Respecto a las fuentes de los Evangelistas podemos afirmar lo siguiente:

Mateo: discípulo de Jesús, su fuente principal es su experiencia personal, el contacto con el Maestro.

Marcos: discípulo de Pedro, transmite los hechos y dichos de Pedro con particular vivacidad y precisión, aunque también se apoya en la tradición de la iglesia primitiva.

Lucas: compañero de Pablo, investiga con cuidado las fuentes preexistentes a su narración, especialmente lo que se refiere a la infancia de Jesús.

Juan: discípulo de Jesús, elabora un evangelio muy espiritual basado en la meditación profunda de sus experiencias al lado del Maestro.

HISTORICIDAD

La respuesta al problema de la historicidad de los Evangelios depende de la posibilidad de demostrar que los evangelistas conocían los hechos que narran y que los refieren con fidelidad, sin alteraciones. Esto se demuestra por la circunstancia que los evangelistas conocían bien los hechos que escribieron, sobre todo los milagros y discursos de Jesús, tan sorprendentes e insólitos que era fácil retenerlos en la memoria. La veracidad de los evangelistas también está garantizada porque no tenían motivos para mentir y lo único que consiguieron fue la deshonra y la persecución y el martirio.

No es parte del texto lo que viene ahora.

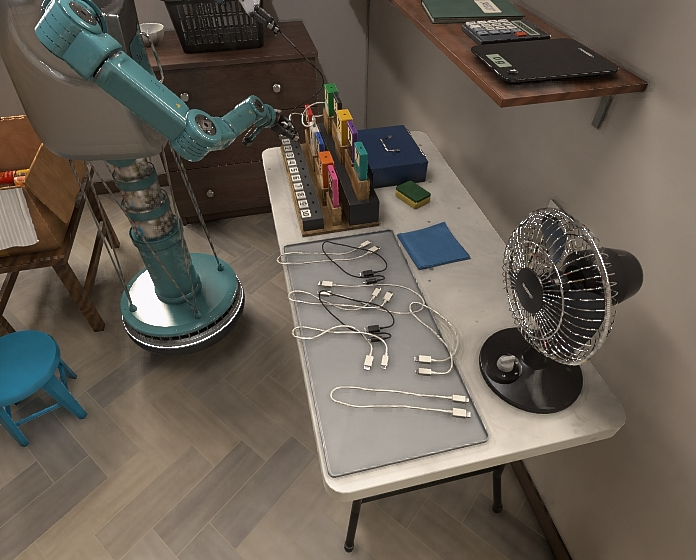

Además, escribieron cuando todavía vivían muchos testigos oculares que habían visto y oído a Jesús y que los hubieran desmentido en caso de que ellos hubieran cambiado los hechos.

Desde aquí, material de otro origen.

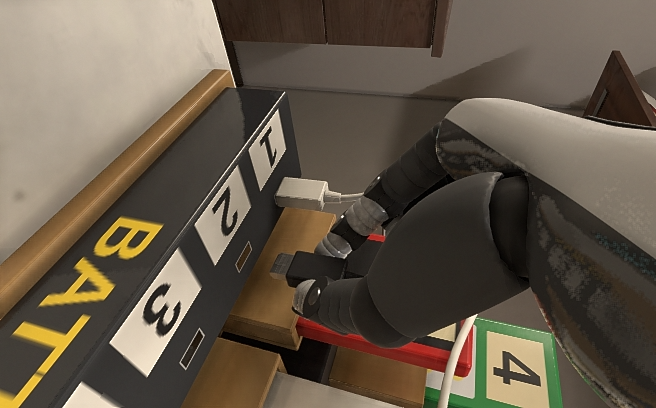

Los evangelistas narraron la vida y doctrina de Jesús buscando proporcionar a los fieles materia de devoción, alimentar su piedad e inducirlos a amar al Redentor. A diferencia del hagiógrafo ordinario que encontrándose con hombres imperfectos busca contribuir a su edificación ocultando los defectos y exagerando las cualidades, los evangelistas tratan de un hombre en el que ven al Hijo de Dios. Esta convicción hace que Jesús sea para ellos el hombre perfecto y tratan de describirlo lo más exactamente posible. Esto explica por qué no tuvieron escrúpulo en señalar en la vida del Maestro algunos episodios que eran comprometedores para la dignidad de su persona, pero ellos estaban convencidos que en la vida de Jesús todo tenía significado.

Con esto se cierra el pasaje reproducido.